Over the last year our teams have been learning about psychological safety, the belief that on teams, it’s okay to speak up with concerns, questions, ideas, and mistakes. This concept has been studied for decades and has been shown to correlate with more effective teams, an improved likelihood of successful process innovation, and a boost in employee engagement and team innovation.
While understanding this concept is crucial, we know that to be successful at creating truly psychologically safe teams, we have to create intentional practices and spaces to discuss team health. Over the last year, we’ve introduced and iterated on frequent retrospective meetings, working agreements, and team health assessments.
Retrospectives are an integral part of our organization - they encourage participation and provide a space for team members to share their interests and views.

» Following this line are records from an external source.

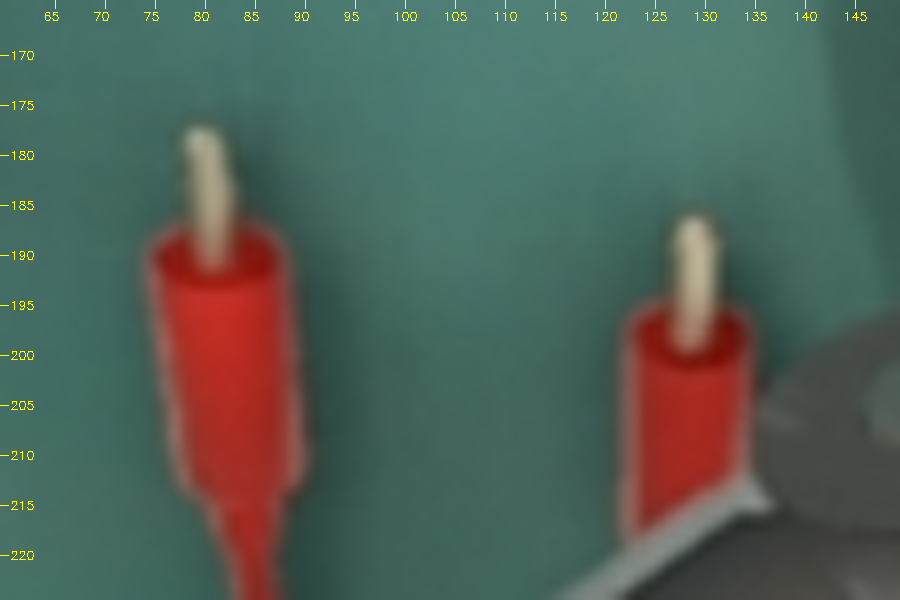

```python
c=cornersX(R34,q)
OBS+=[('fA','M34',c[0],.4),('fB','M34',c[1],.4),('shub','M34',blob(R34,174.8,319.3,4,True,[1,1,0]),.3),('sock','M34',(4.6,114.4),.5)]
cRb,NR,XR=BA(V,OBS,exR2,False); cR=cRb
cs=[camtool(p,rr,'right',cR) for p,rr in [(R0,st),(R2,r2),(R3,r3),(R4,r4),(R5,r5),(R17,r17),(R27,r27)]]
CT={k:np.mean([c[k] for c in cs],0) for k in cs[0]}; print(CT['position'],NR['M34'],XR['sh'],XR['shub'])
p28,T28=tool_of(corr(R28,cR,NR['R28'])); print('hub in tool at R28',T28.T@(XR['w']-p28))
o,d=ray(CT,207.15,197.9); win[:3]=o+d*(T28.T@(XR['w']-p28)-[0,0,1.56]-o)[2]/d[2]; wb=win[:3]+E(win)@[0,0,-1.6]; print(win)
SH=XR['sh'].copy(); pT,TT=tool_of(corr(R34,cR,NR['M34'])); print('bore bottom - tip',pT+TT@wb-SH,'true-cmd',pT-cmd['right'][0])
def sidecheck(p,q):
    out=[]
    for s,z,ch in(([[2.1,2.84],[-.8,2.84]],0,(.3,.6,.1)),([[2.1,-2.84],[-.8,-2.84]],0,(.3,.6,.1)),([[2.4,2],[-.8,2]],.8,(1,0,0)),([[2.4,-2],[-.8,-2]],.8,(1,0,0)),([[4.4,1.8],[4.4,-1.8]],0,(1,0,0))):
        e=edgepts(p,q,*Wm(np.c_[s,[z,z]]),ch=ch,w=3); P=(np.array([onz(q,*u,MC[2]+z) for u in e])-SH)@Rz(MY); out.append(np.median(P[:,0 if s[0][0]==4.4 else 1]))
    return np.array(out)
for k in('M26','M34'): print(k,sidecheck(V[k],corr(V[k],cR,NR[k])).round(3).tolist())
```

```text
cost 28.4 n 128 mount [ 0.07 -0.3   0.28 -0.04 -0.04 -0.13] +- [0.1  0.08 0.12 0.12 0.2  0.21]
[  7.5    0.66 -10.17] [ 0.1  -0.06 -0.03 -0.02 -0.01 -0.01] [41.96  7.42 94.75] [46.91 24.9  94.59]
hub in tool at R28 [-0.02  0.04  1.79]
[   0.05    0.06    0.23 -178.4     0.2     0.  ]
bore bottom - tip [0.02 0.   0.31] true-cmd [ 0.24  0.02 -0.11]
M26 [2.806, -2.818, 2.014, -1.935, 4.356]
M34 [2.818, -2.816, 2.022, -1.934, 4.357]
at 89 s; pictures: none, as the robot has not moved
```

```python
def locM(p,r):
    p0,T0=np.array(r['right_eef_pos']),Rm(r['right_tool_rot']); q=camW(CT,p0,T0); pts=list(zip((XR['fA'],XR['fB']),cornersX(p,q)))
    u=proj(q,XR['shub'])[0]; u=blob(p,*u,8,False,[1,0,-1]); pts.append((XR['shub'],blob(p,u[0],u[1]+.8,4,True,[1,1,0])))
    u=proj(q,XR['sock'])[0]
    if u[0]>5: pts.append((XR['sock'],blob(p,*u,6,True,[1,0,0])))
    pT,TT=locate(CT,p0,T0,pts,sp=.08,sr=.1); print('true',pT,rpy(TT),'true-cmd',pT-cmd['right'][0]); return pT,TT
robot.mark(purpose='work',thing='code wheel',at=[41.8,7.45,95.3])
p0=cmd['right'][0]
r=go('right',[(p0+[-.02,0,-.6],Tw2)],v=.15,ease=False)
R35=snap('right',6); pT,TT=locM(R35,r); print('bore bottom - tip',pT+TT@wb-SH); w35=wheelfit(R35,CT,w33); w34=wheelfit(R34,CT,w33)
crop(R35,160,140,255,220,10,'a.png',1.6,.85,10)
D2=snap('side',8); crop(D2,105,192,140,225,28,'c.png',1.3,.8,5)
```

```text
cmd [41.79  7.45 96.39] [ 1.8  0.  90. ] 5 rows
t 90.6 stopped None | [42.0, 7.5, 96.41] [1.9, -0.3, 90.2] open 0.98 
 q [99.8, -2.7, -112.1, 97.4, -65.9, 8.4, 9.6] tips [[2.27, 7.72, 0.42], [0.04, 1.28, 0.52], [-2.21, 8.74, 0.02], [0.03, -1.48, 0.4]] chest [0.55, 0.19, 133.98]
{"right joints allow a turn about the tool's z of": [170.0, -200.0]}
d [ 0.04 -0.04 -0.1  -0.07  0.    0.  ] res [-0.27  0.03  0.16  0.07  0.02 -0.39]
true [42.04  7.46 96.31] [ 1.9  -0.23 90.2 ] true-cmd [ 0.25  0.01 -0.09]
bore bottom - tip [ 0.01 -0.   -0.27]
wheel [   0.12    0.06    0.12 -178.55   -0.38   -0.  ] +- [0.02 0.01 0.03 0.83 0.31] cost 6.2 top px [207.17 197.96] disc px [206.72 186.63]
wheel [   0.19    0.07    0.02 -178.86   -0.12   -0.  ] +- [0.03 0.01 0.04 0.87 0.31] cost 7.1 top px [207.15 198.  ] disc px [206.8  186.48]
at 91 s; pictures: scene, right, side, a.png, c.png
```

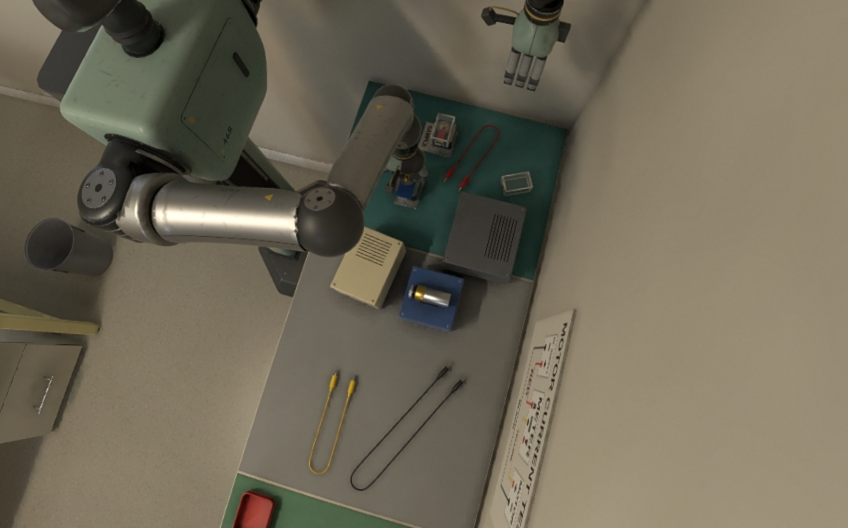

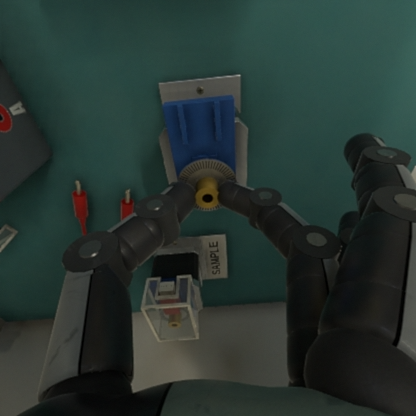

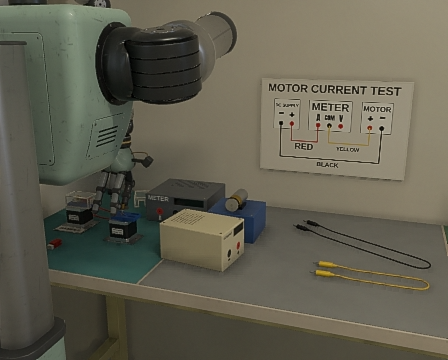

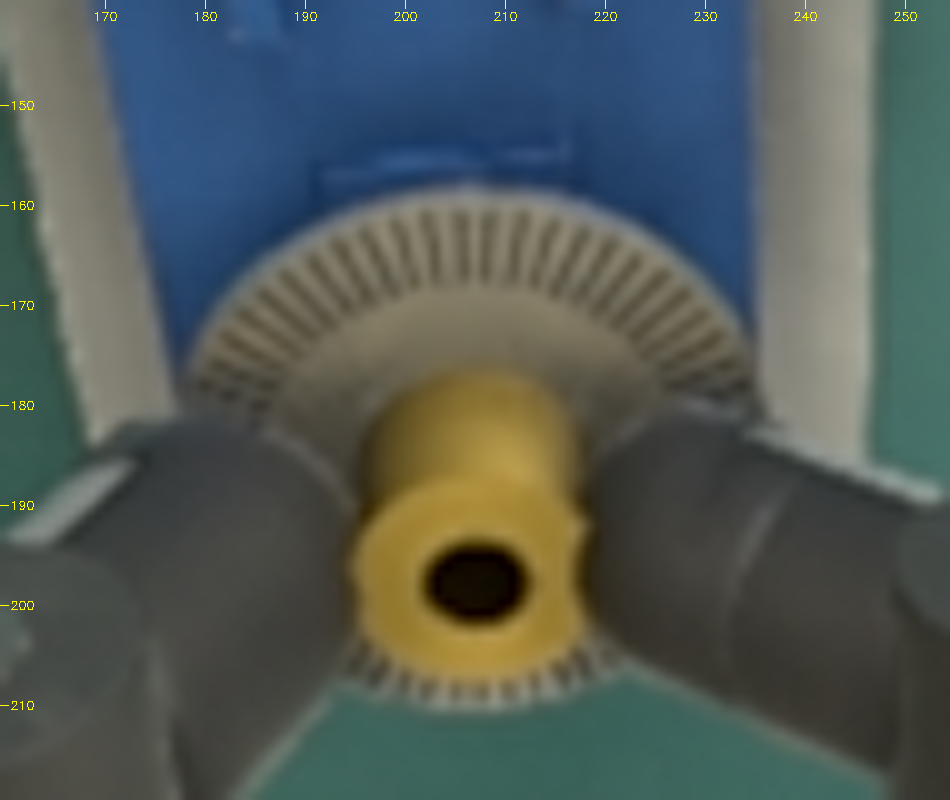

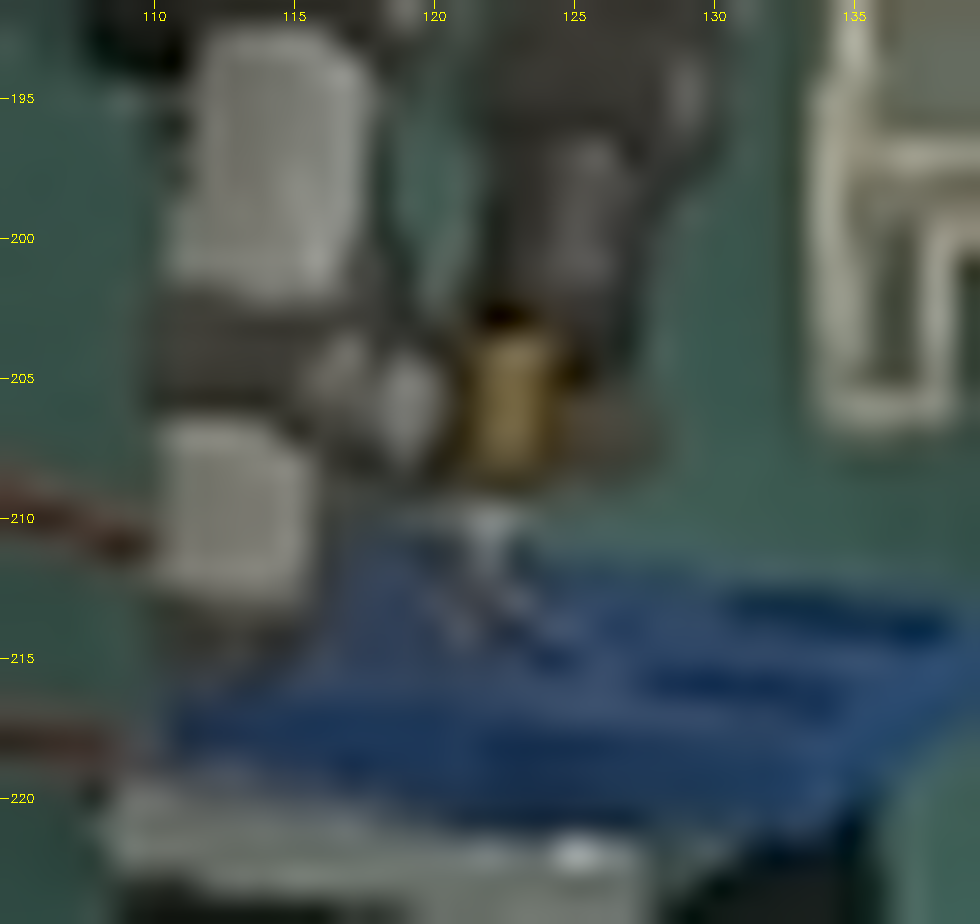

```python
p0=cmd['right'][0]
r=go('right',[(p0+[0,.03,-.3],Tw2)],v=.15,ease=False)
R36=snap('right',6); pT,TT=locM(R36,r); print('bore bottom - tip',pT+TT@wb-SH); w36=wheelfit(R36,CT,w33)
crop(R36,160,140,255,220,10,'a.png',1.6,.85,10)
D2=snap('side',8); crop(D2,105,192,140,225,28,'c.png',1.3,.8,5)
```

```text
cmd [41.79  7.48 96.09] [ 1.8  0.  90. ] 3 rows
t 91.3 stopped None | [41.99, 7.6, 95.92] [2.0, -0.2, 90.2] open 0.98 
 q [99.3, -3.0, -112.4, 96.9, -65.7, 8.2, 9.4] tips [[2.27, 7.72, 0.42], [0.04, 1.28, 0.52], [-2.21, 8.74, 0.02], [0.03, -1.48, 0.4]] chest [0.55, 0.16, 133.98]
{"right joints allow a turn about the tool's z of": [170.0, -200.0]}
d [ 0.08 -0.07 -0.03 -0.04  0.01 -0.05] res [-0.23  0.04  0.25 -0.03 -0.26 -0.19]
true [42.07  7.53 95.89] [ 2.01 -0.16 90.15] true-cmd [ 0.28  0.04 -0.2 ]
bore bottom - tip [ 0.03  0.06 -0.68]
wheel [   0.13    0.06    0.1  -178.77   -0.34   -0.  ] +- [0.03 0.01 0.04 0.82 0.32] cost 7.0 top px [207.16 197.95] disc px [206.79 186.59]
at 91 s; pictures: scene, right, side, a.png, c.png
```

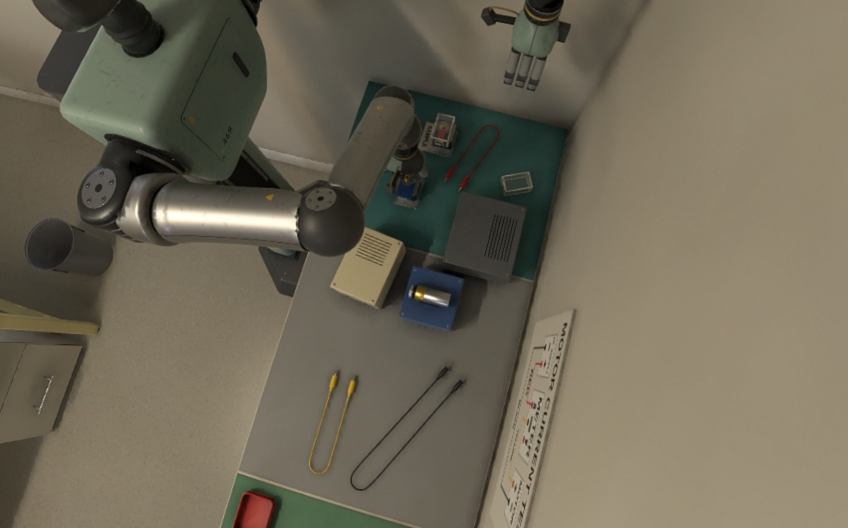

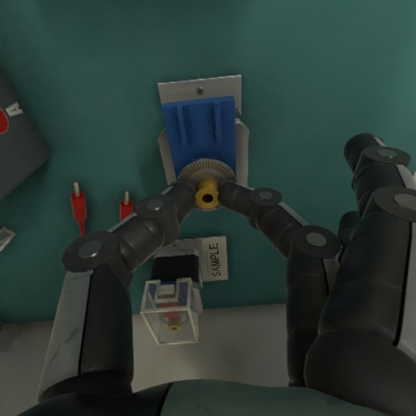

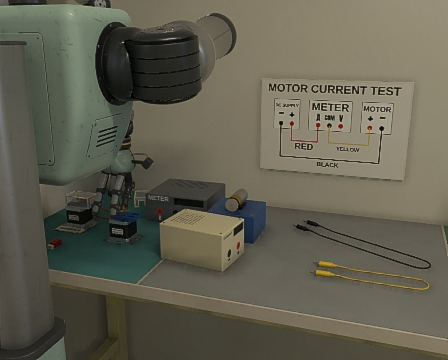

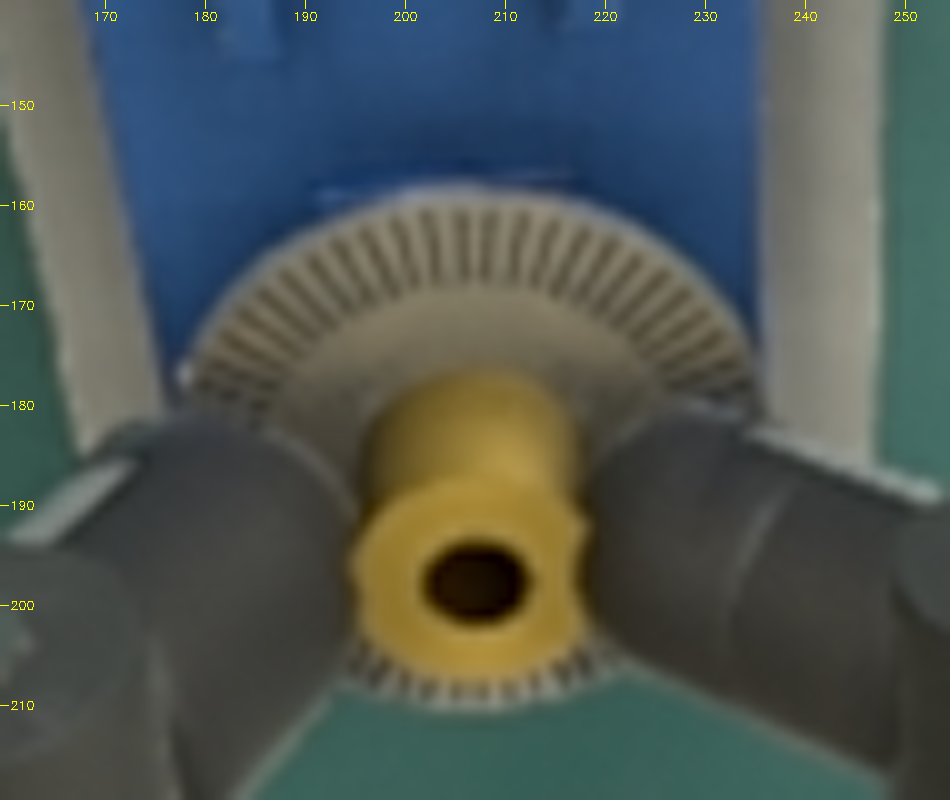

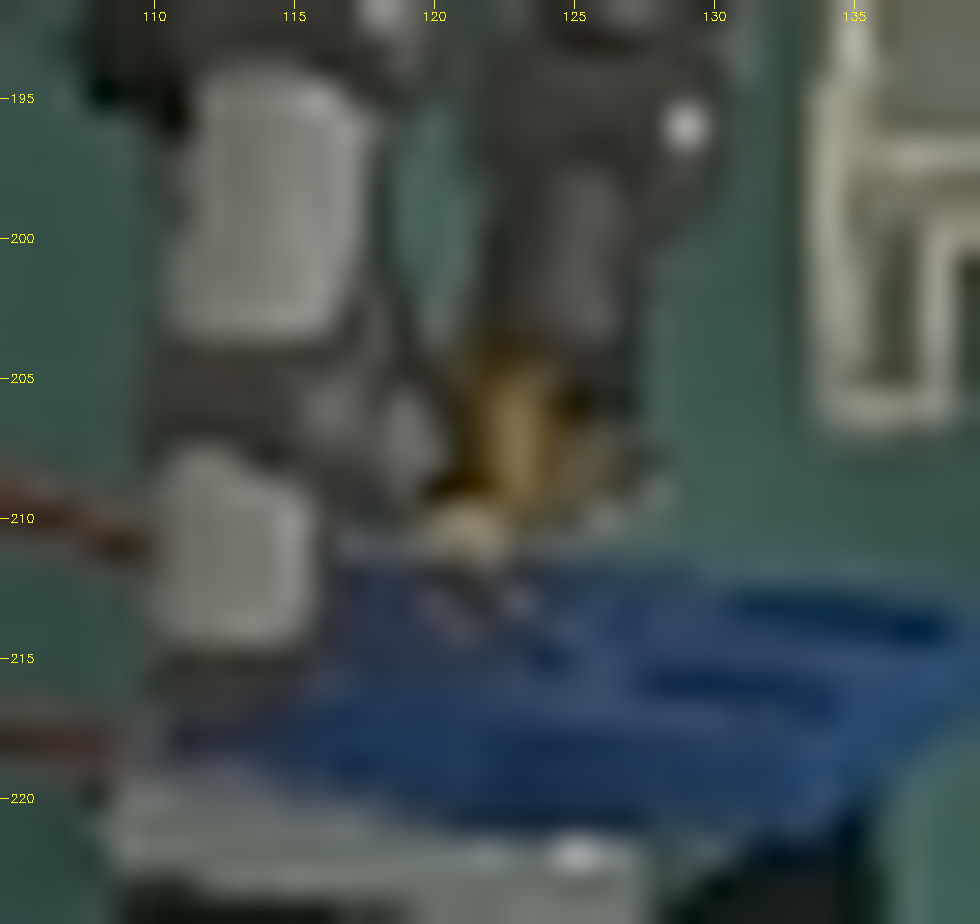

Because we are unabashedly agile advocates who practice extreme programming, each team holds retros weekly so that these practices become ingrained into every team’s working cadence.
In addition to weekly retros, over the last few months, our teams have gone through project-specific ‘working agreements’ where everyone aligns on their preferred core hours, times for stand-up, communication tools, meeting attendance, etc. This is typically an event that happens when teams are initially formed. We will also revisit conducting this meeting periodically as people join the team or changes occur on the team throughout the project. Working agreements have a third-party facilitator who ensures that everyone has a voice and that their opinions and preferences are heard and mutually agreed upon by everyone. We’ve found working agreements as a great way to allow teams to hold themselves accountable to the standards that they align on and help to foster healthy boundaries between work and personal time.
While working agreements and retrospectives both allow teams to come together and discuss their working conditions and collaboration, the best way to truly understand a team’s cohesion is through a team health check. These meetings are conducted quarterly and are an intentional space to analyze the team’s product development and identify areas for improvement. Compared to retrospectives, team health checks tend to be more summative and long-term, allowing teams to reflect on their team’s trends around their teamwork, support, learning, and more specific product categories like their ability to deliver value and the health of the codebase.
Inevitably, building psychological safety on teams is a continually moving target, but we hope that these efforts will give all of our employees the tools to understand and recognize the behaviors of healthy teams and the space to voice their opinions and concerns.